Diffamò l’assessore Canale: i 3.000 euro di risarcimento andranno ad “Accendi il buio”
L'imputato ha risarcito e non affronterà il processo. Il giudice ha dichiarato il non doversi procedere per estinzione del reato. La somma sarà devoluta in beneficenza
Un 34enne cremonese è finito davanti al giudice Francesco Beraglia per aver diffamato l’assessore comunale alla Sicurezza con delega alla Polizia Locale Santo Canale, pubblicando, tramite il suo proprio profilo facebook, un commento offensivo in risposta ad un post sulla pagina facebook di Cremonaoggi riguardante la pubblicazione di un comunicato stampa del 16 aprile del 2025 a firma dell’assessore Canale.

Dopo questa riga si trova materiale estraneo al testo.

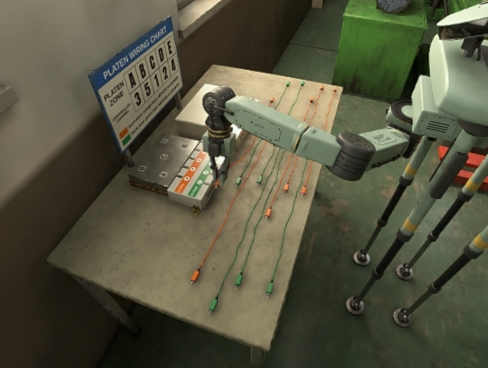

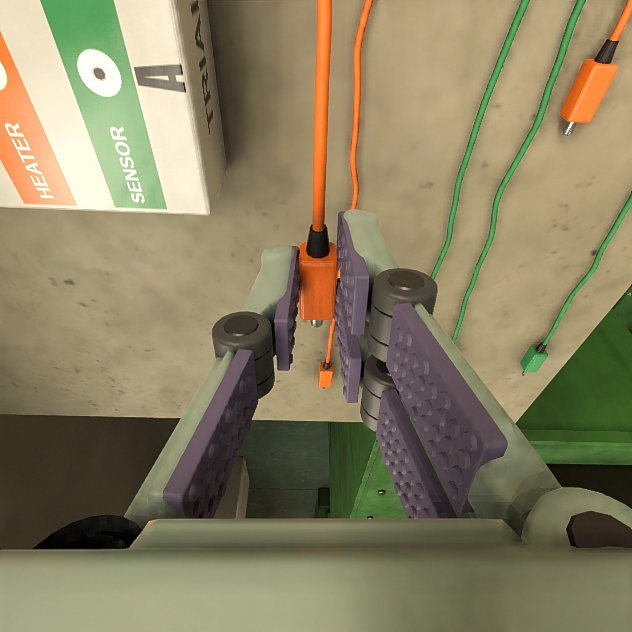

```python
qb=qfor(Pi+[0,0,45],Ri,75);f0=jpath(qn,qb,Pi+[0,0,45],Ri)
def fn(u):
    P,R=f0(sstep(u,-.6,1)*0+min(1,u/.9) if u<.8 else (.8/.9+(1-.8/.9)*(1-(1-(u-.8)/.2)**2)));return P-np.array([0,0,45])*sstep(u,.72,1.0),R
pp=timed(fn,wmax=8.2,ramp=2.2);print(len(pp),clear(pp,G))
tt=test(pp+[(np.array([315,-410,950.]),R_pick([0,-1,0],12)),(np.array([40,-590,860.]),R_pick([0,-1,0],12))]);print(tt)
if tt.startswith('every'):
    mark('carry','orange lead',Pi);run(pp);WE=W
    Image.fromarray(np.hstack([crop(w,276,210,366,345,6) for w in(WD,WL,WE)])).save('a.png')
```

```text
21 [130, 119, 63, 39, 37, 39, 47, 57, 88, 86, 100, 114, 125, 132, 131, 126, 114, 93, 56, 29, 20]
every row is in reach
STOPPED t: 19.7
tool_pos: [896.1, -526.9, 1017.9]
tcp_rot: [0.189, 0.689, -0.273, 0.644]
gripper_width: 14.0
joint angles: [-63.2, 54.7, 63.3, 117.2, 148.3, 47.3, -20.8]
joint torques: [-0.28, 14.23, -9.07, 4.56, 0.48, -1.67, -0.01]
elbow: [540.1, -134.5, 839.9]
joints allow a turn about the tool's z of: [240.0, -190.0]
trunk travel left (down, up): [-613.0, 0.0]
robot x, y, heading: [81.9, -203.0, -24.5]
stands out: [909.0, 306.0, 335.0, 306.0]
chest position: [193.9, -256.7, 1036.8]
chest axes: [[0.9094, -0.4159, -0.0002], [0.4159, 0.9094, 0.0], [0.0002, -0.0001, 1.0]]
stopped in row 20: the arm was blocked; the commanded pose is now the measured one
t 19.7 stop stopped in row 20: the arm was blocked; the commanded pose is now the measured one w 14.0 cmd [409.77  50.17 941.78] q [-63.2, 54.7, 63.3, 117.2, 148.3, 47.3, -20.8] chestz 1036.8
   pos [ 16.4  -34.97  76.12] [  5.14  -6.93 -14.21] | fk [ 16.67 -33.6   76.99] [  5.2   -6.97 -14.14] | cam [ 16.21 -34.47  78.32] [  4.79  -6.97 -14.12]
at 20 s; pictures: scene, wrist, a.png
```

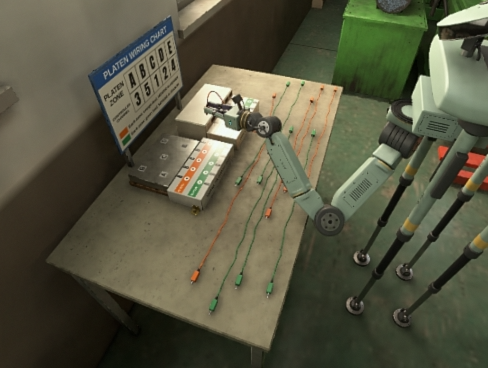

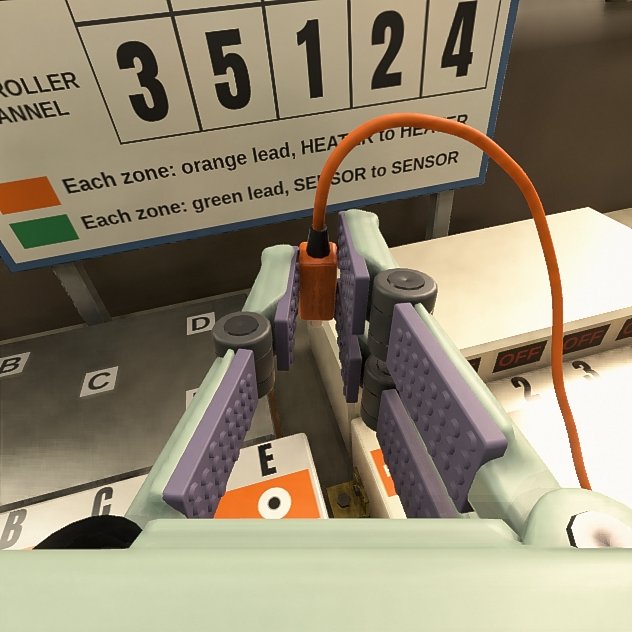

La frase incriminata è costata al cremonese una denuncia per diffamazione, “con le aggravanti di aver attribuito alla persona offesa un fatto determinato e aver utilizzato un mezzo di pubblicità che ha reso la comunicazione idonea a raggiungere un determinato numero di persone“.

Oggi il processo a carico del cremonese è stato aperto, ma non sarà celebrato. L’imputato, che non era in aula, ha risarcito Canale con la somma di 3000 euro, più 500 euro di spese legali. A questo punto la querela è stata rimessa e il giudice ha dichiarato il non doversi procedere per estinzione del reato.

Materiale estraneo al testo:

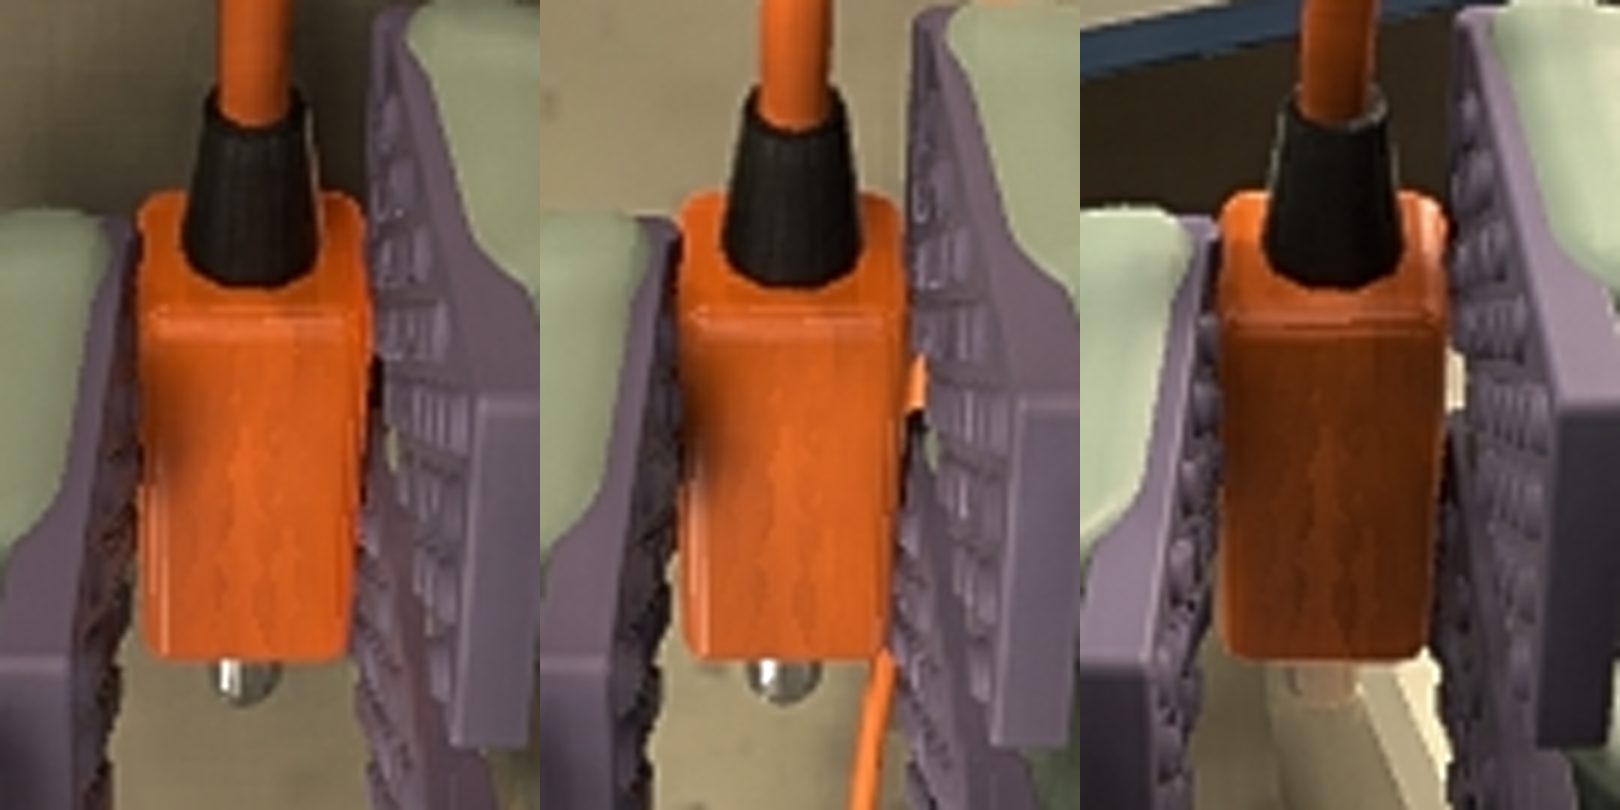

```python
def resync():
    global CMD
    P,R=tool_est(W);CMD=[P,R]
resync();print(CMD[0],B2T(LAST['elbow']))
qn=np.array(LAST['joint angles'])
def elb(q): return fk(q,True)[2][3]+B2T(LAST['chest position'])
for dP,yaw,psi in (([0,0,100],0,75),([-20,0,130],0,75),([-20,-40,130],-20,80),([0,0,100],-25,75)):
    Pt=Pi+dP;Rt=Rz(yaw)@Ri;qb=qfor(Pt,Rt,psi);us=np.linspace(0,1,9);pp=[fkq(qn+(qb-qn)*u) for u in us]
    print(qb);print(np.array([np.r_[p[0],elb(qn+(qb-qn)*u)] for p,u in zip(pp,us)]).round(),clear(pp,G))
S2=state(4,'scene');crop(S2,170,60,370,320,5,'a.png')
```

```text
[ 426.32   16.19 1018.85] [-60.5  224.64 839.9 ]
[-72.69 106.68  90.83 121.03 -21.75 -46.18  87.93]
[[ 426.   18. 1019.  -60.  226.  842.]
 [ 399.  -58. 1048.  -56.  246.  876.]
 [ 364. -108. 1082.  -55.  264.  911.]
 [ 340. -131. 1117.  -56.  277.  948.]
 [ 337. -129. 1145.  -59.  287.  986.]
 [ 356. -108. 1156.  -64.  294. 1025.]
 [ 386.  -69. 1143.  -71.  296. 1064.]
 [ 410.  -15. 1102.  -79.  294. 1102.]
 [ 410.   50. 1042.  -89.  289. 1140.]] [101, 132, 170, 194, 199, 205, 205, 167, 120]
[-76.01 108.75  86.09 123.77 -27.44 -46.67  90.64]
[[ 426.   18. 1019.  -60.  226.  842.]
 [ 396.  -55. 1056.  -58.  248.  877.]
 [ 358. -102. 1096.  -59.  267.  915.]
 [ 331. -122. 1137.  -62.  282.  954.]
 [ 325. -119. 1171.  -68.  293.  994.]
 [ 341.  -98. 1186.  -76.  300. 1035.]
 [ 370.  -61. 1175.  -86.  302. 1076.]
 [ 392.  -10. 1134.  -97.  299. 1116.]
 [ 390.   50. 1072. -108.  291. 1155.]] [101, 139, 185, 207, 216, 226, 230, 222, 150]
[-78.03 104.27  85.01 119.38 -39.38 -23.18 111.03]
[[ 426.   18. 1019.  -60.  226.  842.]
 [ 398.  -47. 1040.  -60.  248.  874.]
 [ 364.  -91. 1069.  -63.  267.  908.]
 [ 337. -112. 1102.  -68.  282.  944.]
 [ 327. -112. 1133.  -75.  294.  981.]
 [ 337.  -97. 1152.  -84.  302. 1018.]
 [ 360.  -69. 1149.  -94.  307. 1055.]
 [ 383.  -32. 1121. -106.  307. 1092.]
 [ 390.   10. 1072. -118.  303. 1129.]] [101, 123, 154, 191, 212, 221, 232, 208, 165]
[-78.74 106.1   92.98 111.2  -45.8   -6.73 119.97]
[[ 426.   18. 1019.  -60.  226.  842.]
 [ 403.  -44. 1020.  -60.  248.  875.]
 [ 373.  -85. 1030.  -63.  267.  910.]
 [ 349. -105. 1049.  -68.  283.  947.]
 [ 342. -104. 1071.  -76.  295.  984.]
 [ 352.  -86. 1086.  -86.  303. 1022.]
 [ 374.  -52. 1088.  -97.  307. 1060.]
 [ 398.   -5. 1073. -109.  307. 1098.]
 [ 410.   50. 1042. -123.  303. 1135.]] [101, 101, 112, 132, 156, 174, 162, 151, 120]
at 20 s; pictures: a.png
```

L’imputato era assistito dall’avvocato Simone Bacchi, del Foro di Parma (anche in sostituzione del collega Giovanni Adami, di Udine), mentre Canale era rappresentato dall’avvocato Monica Fassera, del Foro di Brescia.
Il denaro ottenuto dal risarcimento, Canale lo devolverà all’Associazione di famiglie con autismo “Accendi il buio”, nata per condividere il percorso, per offrire opportunità ai ragazzi, ma anche per far sapere a chi non lo vive cos’è l’autismo, quali sono i bisogni delle persone con autismo e come integrarle in una società che sia anche per loro.